1 ... Bobbin, 2 ... Bobbin shaft, 3 ... Flyer, 3a ... Flyer inlet, 3b ... Flyer outlet, 4a ... Central wire strand, 4b-4j ... Wire strand, 4k ... Central wire strand,
5 ... Stranded wire, 6 ... Rotary encoder, 7 ... Bobbin drive mechanism, 8 ... Automatic control device, 9 ... Flyer drive mechanism, 10 ...
Non-contact type distance sensor, D ... Winding diameter of stranded wire wound on bobbin, L ... Detection distance of non-contact distance sensor, Nb ... Rotation direction and rotation speed of bobbin, Nf ... Rotation direction and rotation speed of flyer, V: Wire traveling speed.

Claims (5)

[Claims] 1. A plurality of wires are supplied to an inlet side of a flyer, and while the plurality of wires are paid out from an outlet of the flyer, the flyer is rotated at a rotation speed Nf, and from the outlet of the flyer. A bobbin that winds a plurality of wires that are fed out, in the same direction as the flyer,
A litz wire twisting method for twisting a plurality of wires by rotating at a rotation speed Nb such that Nb <Nf, wherein at least one of the plurality of wires supplied to the flyer has a speed of the wire.

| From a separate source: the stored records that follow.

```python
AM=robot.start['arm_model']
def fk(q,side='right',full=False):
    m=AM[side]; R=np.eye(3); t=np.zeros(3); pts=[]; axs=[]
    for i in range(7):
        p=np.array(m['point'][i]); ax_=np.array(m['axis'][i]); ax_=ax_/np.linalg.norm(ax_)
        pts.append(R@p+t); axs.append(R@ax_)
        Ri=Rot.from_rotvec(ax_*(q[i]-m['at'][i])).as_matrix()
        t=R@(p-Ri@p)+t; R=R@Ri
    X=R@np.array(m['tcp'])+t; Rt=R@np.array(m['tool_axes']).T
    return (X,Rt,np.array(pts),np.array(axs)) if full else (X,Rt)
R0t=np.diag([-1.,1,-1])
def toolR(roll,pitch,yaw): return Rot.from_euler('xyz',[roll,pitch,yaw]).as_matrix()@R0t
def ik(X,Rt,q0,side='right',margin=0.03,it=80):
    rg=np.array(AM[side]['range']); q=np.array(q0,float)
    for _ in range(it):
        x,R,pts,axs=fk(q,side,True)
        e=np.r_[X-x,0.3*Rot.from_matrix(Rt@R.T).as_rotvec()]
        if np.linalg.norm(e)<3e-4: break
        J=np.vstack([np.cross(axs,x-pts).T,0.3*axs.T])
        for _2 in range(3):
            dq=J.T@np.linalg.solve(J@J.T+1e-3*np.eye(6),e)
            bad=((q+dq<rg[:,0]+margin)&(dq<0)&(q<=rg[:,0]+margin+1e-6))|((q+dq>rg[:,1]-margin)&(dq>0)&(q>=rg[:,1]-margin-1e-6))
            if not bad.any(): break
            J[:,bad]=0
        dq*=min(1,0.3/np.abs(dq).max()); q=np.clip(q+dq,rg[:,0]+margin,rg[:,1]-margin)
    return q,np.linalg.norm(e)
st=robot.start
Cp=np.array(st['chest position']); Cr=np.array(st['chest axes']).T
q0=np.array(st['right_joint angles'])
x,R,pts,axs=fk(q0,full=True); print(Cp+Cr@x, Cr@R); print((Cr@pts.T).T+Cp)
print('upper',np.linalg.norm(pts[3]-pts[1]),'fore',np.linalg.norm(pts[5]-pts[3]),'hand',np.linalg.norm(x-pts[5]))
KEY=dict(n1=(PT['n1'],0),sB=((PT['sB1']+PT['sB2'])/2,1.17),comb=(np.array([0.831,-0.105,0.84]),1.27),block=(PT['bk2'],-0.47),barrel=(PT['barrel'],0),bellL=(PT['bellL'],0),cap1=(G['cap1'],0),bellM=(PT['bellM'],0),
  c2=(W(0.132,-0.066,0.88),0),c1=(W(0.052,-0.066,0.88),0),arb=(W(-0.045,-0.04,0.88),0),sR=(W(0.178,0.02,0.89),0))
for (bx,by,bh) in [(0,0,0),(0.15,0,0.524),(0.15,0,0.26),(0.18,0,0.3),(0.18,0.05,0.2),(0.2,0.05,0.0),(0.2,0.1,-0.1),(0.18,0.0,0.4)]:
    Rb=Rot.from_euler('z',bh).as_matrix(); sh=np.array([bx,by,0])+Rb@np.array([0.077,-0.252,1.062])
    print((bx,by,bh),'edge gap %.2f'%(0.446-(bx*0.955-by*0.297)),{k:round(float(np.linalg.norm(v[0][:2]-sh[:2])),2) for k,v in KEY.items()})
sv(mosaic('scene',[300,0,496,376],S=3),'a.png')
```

The traveling speed V is detected, the differential speed Nf-Nb between the rotational speed Nf of the flyer and the rotational speed Nb of the bobbin is calculated, and the ratio between the differential speed Nf-Nb and the traveling speed V is made constant. A litz wire twisting method, characterized in that at least one of the rotational speed Nf of the flyer and the rotational speed Nb of the bobbin is controlled so as to keep it. 2. A plurality of wires are supplied to the inlet side of the flyer, and while the plurality of wires are fed from the outlet of the flyer, the flyer is rotated at a rotation speed Nf, and from the outlet of the flyer. A bobbin that winds a plurality of wires that are fed out, in the same direction as the flyer,
In the litz wire twisting method of twisting the plurality of wires by rotating at a rotation speed Nb such that Nb <Nf, the diameter dimension D of the uppermost layer of the twisted wire wound around the bobbin is not contacted. And the linear velocity V'of the wound and twisted wire is calculated based on the bobbin rotational speed Nb and the diameter D, and the flyer rotational speed Nf and the bobbin rotational speed are calculated. The differential speed Nf-Nb with Nb is calculated, and the rotational speed Nf of the flyer and the rotational speed Nb of the bobbin are controlled so that the ratio between the differential speed Nf-Nb and the linear speed V'is kept constant. A method for twisting a litz wire, which comprises controlling at least one of them. 3. A flyer that collectively feeds a plurality of supplied wires, a flyer drive mechanism that supports and rotates the flyer, a bobbin that winds the wire that is fed from the flyer, and a bobbin that supports the bobbin. A litz wire twisting device having a bobbin drive mechanism that rotates concentrically with the rotation axis of the flyer, a sensor that directly or indirectly detects the speed at which the wire passes through the flyer, and an output signal of the sensor. And an automatic control device for giving an operation command to the fly, the drive mechanism, and the bobbin drive mechanism to control the operation thereof,
And, the automatic control device controls the flyer drive mechanism and the bobbin drive mechanism so that the ratio of the speed difference between the rotation speed of the flyer and the rotation speed of the bobbin and the speed of the wire becomes constant. A twisting device for litz wire, which is characterized in that 4. The sensor for detecting the speed of the wire is a tachometer having a pulley around which at least one of the plurality of wires supplied to the flyer is wound. The litz wire twisting device according to claim 3. 5. The sensor for detecting the speed of the wire is a distance meter for non-contactly detecting the distance to the wire wound on the bobbin, and the automatic control device is the above-mentioned. The litz wire twisting device according to claim 3, which has a function of calculating the speed of the wire wound around the bobbin based on the detection signal of the range finder.